Он поднялся с кресла, повторяя:
— У меня сейчас другим занята голова. Поговорим об этом в другой раз, тетушка!
Все четыре собачки спрыгнули с кресла, потягиваясь и зевая, окружили маркиза, принялись радостно вилять хвостами, лаять и прыгать вокруг, желая показать, что узнали его. Баронесса с умильной улыбкой смотрела на них.
— Даже не приласкаешь их! — упрекнула она племянника.
Ему же в этот момент было совсем не до того, чтобы ласкать этих дряхлых, облезлых животных с гноящимися глазами!
Тетушка баронесса была права… Почему он не хотел жениться? Почему упорно продолжал жить один?
И когда он вернулся домой, ему показалось, будто он вошел в пещеру.
Грация еще не зажгла лампы и вышла ему навстречу с грязным масляным светильником, которым пользовалась на кухне.
У тетушки баронессы все в доме было очень древнее, однако чувствовалась рука толковой и аккуратной хозяйки. Здесь же стоял тяжелый спертый воздух, все было в запустении и беспорядке. С того дня, как та — он больше не называл ее по имени даже в мыслях — ушла, он ни на что не обращал внимания, предоставив Грации делать то немногое, что она могла, не смея упрекать или ругать несчастную старушку из уважения, которое питал к ней как к кормилице и человеку, давно живущему в доме. Другую прислугу он не брал прежде всего потому, что не хотел огорчать бедную старушку. Слуг он не любил держать возле себя, считая их нахалами и болтунами.

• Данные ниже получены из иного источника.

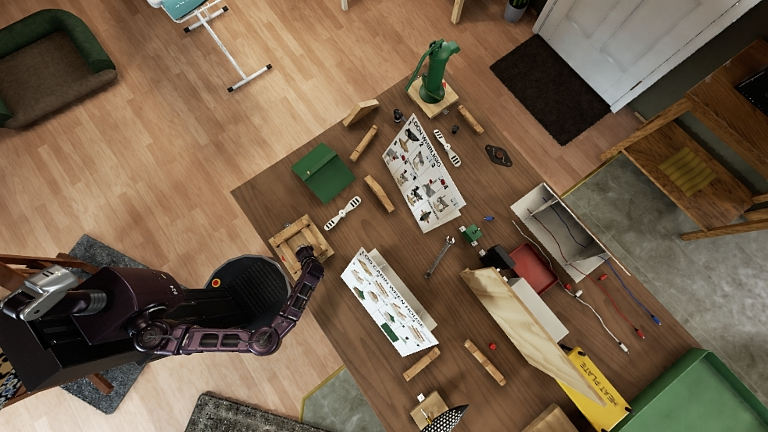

Разве можно так жить? Теперь он особенно сильно ощущал, как тоскливо и противно одиночество. Скотское существование! Разве он, маркиз Роккавердина, получал какую-нибудь радость от унаследованного богатства? Его крестьяне, его управляющие жили лучше него. Вот уже больше десяти лет он жил дикарем, избегая общения с людьми, огрубел, замкнулся в своей пещере, откуда выбирался только для того, чтобы пройтись по площадке у замка или пожить в деревне, среди крестьян, которые боялись и не любили его, потому что он обращался с ними хуже, чем с рабами, никогда не находил для них доброго слова.
Ах, тетушка была права!
Почему он не хотел жениться?
Прежде она говорила с ним об этом неопределенно. Теперь же уточнила, хотя и не назвала по имени ту, которая была его тайной страстью в шестнадцать лет, когда он, робкий и нерешительный, отваживался выразить трепетавшее в глубине его души чувство взглядами или невинной шуткой, каким-нибудь жестом, может быть менее выразительным, нежели шутки, когда ему было достаточно заметить или догадаться по ее смущению, что она все поняла и восприняла с величайшей серьезностью, которой так и не изменила с годами. А он забыл ее! Он обидел ее, отдав предпочтение другой женщине, которая стала его мучением, его наказанием.
14
Три греческие богини Гера, Афина и Афродита оспаривали яблоко с надписью: «Прекраснейшей». Зевс послал богинь на гору, где пас стада Парис, который присудил яблоко Афродите, и та с тех пор покровительствовала ему.